Three reasons come to mind: size, barriers, economic underdevelopment.
1) SIZE
The larger an area, the less foreign trade. It's in the nature of things. If you can trade a lot in your own country, you don't need to go abroad.
The size-relation proves the trade openness country ranking. Trade openness is measured by exports plus imports as per cent of GDP. The leading country in that ranking is Luxemburg, with 377 per cent, followed by Hongkong and Singapore. The USA ranks 151 with just 23 per cent.
Is the trade openness theory an explanation for our Africa-Europe-trade-phenomenon? If this was true, there had to be a lot of trade within each continent, right?
It is true for the European Union. Most member states have a share of intra-EU exports between 50 and 75 per cent of total exports.
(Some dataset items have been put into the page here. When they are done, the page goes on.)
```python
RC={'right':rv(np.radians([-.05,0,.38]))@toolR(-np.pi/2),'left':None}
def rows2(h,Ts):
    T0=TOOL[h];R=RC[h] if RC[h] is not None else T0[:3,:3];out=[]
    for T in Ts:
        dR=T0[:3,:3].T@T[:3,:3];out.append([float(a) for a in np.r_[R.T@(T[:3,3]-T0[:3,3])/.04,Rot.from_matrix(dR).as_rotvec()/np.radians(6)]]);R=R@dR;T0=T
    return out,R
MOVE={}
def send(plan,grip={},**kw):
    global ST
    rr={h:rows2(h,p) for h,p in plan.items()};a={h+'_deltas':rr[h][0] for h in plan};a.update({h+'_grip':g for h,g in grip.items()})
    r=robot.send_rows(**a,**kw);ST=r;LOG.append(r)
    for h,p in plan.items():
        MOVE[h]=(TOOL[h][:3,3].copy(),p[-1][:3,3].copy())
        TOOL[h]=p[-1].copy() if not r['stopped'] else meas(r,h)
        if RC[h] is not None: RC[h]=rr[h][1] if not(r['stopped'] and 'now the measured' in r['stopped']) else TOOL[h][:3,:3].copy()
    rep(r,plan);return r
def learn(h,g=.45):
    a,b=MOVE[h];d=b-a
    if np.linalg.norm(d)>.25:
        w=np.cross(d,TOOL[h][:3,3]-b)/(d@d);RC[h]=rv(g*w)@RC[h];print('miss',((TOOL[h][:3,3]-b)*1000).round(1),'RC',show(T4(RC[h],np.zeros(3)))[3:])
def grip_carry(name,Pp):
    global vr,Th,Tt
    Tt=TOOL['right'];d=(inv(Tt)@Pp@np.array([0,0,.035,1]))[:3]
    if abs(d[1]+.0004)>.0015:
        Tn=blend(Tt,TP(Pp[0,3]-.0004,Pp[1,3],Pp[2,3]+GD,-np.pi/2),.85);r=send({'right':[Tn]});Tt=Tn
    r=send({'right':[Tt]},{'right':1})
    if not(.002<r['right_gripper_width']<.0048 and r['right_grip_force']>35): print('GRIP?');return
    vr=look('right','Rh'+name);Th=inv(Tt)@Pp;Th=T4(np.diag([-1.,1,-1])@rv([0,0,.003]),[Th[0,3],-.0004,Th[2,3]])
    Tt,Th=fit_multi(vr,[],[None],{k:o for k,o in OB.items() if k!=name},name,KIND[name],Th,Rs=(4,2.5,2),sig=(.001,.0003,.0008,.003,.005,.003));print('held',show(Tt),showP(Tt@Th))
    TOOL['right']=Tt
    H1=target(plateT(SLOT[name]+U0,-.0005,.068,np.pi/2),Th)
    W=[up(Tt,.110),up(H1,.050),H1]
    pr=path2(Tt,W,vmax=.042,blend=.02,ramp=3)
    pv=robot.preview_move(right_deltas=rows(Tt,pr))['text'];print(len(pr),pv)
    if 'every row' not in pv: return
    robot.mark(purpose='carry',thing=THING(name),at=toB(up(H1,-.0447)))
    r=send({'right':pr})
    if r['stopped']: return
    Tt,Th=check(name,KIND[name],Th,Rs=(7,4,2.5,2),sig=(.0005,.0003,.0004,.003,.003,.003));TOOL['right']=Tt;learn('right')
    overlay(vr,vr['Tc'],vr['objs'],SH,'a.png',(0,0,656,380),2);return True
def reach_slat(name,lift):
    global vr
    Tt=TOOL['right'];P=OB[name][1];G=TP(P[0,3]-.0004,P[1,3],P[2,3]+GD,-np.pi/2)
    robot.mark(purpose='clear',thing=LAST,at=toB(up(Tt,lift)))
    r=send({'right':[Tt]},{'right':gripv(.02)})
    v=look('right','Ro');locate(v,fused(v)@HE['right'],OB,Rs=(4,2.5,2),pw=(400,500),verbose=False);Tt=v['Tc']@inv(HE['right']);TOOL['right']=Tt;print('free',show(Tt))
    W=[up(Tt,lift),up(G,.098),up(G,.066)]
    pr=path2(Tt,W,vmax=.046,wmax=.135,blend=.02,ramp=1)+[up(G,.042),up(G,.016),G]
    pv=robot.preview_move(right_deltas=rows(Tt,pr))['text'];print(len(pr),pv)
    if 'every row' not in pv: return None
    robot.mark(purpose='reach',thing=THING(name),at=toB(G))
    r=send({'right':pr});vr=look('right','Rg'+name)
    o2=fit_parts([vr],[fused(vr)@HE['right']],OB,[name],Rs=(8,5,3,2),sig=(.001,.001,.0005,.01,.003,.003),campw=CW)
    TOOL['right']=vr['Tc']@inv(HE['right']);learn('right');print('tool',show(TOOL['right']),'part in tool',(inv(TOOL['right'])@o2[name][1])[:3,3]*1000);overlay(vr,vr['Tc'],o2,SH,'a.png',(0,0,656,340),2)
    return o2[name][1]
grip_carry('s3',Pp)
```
This is different in Africa. UNCTAD, the part of the United Nations Secretariat dealing with trade, investment, and development issues, says that intra-African trade is currently low at 14.4 per cent of total African exports. Even if you consider that - as the organisation also says - informal cross-border trade can account for up to 90 per cent of official trade flows, this would still be a very small share.
That may change in the years and decades to come. 40 of the 55 African Union nations have created the African Continental Free Trade Area (AfCFTA), with trade commencing as of 1 January 2021. The agreement initially requires its members to remove tariffs from 90 per cent of goods, allowing free access to commodities, goods and services across the continent. The United Nations Economic Commission for Africa estimates that the agreement will boost intra-African trade by 52 per cent already this year.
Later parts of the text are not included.